Thoughts

Just a few thoughts of the day:

I'm sitting here mindlessly surfing and I stumbled upon a story of a mother who posted a picture of her deceased baby on facebook only to have it taken down by facebook.  They later apologized and reposed the pic after everyone was outraged by the action.  Anyway, just got me to thinking about our baby situation.  I really am thankful for what I have in life.  So thankful in fact that I feel bad wanting more.  I feel selfish.  We haven't had to deal with sickness, health problems, death.  Am I inviting these if we have another child?  I know how lucky we are compared to some and I just can't help but feel that I should be satisfied with what I have, and I am, but.....
I want another child.  I want to be normal and when I want a baby, I wish it could be just as easy as making that decision.
Instead I have to make the decision to be ok with just one child.  It hurts me to think of Matteo being as lonely as I was as an only child.  I'm still lonely as an only child.  I feel left out, I feel separated.  I know that his experience will differ from mine, but just the thought that maybe it won't pains me.
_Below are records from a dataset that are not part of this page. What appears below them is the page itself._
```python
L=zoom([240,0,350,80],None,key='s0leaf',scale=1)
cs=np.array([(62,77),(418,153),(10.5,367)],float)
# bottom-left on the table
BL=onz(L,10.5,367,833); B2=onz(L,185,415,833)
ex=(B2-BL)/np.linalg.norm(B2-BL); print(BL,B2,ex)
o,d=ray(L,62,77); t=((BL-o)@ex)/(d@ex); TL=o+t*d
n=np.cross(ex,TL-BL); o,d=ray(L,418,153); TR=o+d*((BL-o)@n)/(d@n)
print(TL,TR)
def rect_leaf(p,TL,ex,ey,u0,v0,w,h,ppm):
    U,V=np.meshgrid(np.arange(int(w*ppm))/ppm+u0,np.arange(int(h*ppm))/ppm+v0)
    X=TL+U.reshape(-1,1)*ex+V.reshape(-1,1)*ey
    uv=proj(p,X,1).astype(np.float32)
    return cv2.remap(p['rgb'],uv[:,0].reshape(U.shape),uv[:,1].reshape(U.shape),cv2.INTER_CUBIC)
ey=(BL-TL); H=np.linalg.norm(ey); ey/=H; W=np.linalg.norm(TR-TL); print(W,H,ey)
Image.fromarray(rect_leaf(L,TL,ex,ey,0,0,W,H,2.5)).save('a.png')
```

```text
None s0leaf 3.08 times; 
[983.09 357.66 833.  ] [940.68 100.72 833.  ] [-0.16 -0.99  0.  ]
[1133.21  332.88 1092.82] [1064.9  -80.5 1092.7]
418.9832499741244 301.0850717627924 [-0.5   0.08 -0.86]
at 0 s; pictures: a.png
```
I've kind of had a defeatist attitude about this whole IVF process.  But now that we have one embryo, a boy, it's not just up to us or the doctors now, it's up to him.  How can I discount the fight he has within him?  I hate to be too optimistic in case of failure, but how can I think he will do anything else but fight?

Blah.  I'm not sure if I've made any sense.  Can't go back to reread, I'm too emotional right now.  Just wanted to get some thoughts out there.

Holding patterns

We're waiting.  Seems like the last week and a half has been spent anxiously waiting.  We are done w/ the first half of the IVF process.  Done with the meds and the retrieval.  11 eggs, 10 mature, 9 fertilized, 8 survived to day one, 3 survived to day 6.  The other five embryos were "unorganized and unhealthy".  That makes me sad.  Why can't our bodies do better?  It hurts to think that maybe we've been making unorganized and unhealthy babes for a while now that just didn't make it.  We are now waiting on the results of the chromosome testing to see how many, if any, of the three are 'normal'.

I had almost convinced myself that we weren't going to have any embryos to biopsy, and magically we got three.  I had almost even grieved the loss to where I could have accepted it by the time we learned there were three, so it was a bit of a shock to my system when we got the good news.

Now I feel back at square one thinking we might not get a chance to use the three that made it.  But, if I look at it in these terms, it seems better: we have a three out of four chance for good news in that we could have 1/3, 2/3 or 3/3.  0/3 is no good, but those three other options are great.  My math is flawed I'm sure, but it makes me feel better nonetheless.

Hoping that we have at least one to use, I still am aware that, in the back of my head, we have more obstacles to overcome.  There's the unfreezing period, which the embroy(s) must survive, there's the transfer and the implantation hurdles as well.  We aren't out of the woods for what seems like a long time. In reality it will be three more months or so, but until then on this roller coaster we stay.
I was telling a friend that even if we walk away from this without a baby, and this experience is the worst thing that will happen to us, we are golden.  I have a good life.  One great child is better than no kids.  I'll will accept what I've been given and move on.  Of course, it will be hard to come to acceptance right away, there will be another grieving period to go through, but being able to already see the light at the end of my tunnel is a good start, I hope!